One of the significant differences between Hindu and Jain philosophy and Buddhism concerns the nature of the "self." The two first-mentioned religions believe that there is an entity, a "soul" or a "self" that must be the bearer of karma (however conceived) from one life to the next through the cycle of samsara (reincarnation--however conceived). Various schools interpret this "soul-self" differently and consequently use different terms for it: jiva, the living soul; purusha, the human person; or perhaps Atman, the True Self that is identical with the monistic reality of Brahman. All Buddhists, on the other hand, agree that there is no "self" in any of the Hindu or Jain senses, a doctrine that is most often expressed by the term anatman (Sanskrit) or anatta (Pali), where the particle "an" performs the same function of negation as it does in English, where, for example, something that does not contain water may be called anhydrous. So, anatman is the "non-self," which does not exist; or, to take the paradox out of it, the denial that a self exists. 1

However, the perennial question Buddhist thinkers have to deal with (if not out of their own curiosity, then because non-Buddhists are sure to raise it frequently) is: If there is no "self," how can there be continuity between incarnations? If there is reincarnation, shouldn't there be a "self" that connects one life to the next? How can a person be reborn as a completely different person? It would appear that one has to choose one option or the other, but cannot have both: either a person is reborn, in which case there must be some mechanism for the continuity of identity, or a different person is born right after the previous person died, and this new person for some reason has to tough out the karma earned by the previous person. The latter option seems both unreasonable and unfair, but the former option seems to be incompatible with the doctrine of anatta.

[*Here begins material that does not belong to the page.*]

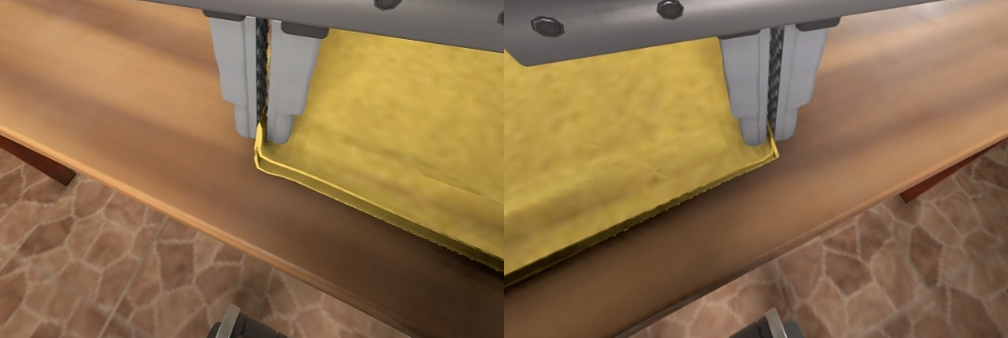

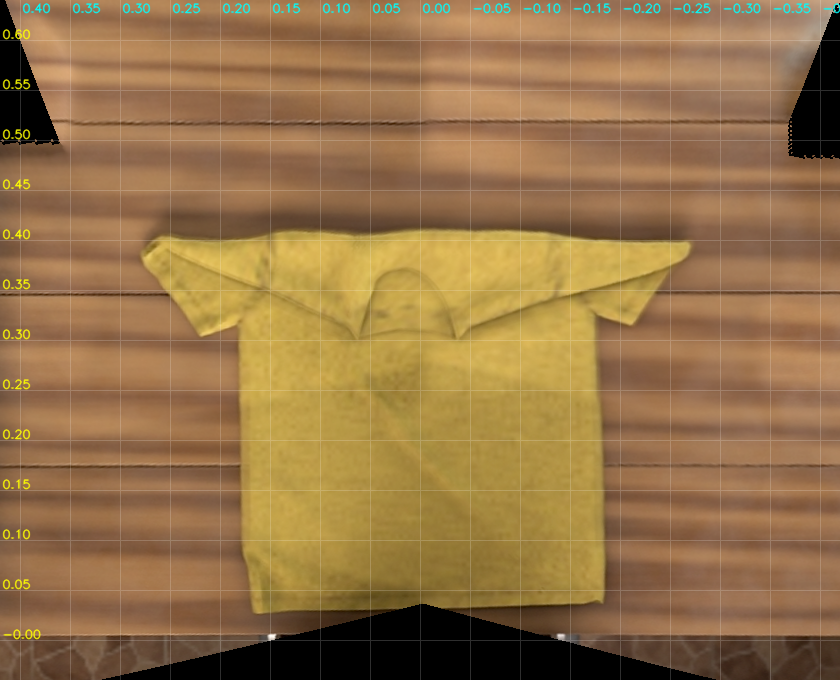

We can make this question even more difficult, though not all schools of Buddhism go along with the following complication. It's hard enough to maintain the persistence of identity if we consider the rebirth of a person to be simultaneous with the instant of his death, but the puzzle gets even trickier if we believe that there is a time interval between lives. Sthaviravada (Theravada) Buddhists did not believe in an intermediate state, but some of the other early Hinayana schools did. For example, Sarvastivadins held to the notion of a separate stage of life-between-lives, called antarabhava, a nirvana-like phase that could not last any longer than 49 days. Subsequently, most Mahayana schools accepted the notion and elaborated on it in a great amount of detail. Most famously, Tibetan Buddhism called that state bardo, and it became the subject of the famous Tibetan Book of the Dead, Bardo Thodol. If there is such a thing as antarabhava, the question of who or what occupies that state between lives becomes even more urgent.

chariot

Still, however vexing the question may be, before we can shed any light on how a person's identity can persist through samsara, it makes sense to figure out what exactly a "person" is, but--needless to say--there are diverging opinions among Buddhist schools from the beginning on. Some options would include:

  1. There is no such thing as a person. The words "person" or "self" should not be used at all if at all possible. However, in reality it often would be difficult to avoid using such terms altogether, and thus, as we do so, we must remember that they don't name any real substances. These expressions are similar to the common talk of, say, a city's "greater metropolitan area." This phrase roughly refers to the city itself and the urban areas surrounding it (in the U.S. perhaps to those towns that receive the city's local television channels), but it's actually a flexible expression that helps us put a vague word on a vague, though sometimes useful, concept. In the final analysis it's a useful fiction.
  2. "Person" or "self" are words referring to an aggregate of various components. These components contribute to the aggregate, but the aggregate is not a separate thing over and above its component parts. In a famous illustration (to which we will return later, probably several more times) one can see and name all of the parts of chariot,2 and the chariot is not an additional thing over and above the components. By the time that you have listed all of the parts of a chariot (pole, axle, wheels, framework, etc), you cannot add "chariot" to the list. It's not a component like the other parts, but it's what you get if and only if all the components are put together. Similarly, the "self" is a collection of components, and one should not think of the self as though it were logically equal to its components.
  3. Similarly to the previous option, the term "self" has no reality of its own and merely refers to an aggregate of components, but there is a substrate that serves to hold things together during the time of the antarabhava.
  4. The self is still an aggregate of components, but holding it together at all times, not just during antarabhava, is an abiding personal self, which is however neither identical with nor different from the components. (Don't worry if you have a hard time figuring out the logic of the last part; it's deliberately phrased so that one cannot pin down precisely what it means).
  5. In a slight, but highly crucial variations on the above option, the self is still an aggregate of components, and holding it together at all times, not just during antarabhava, is an abiding personal self, which is distinct from the components.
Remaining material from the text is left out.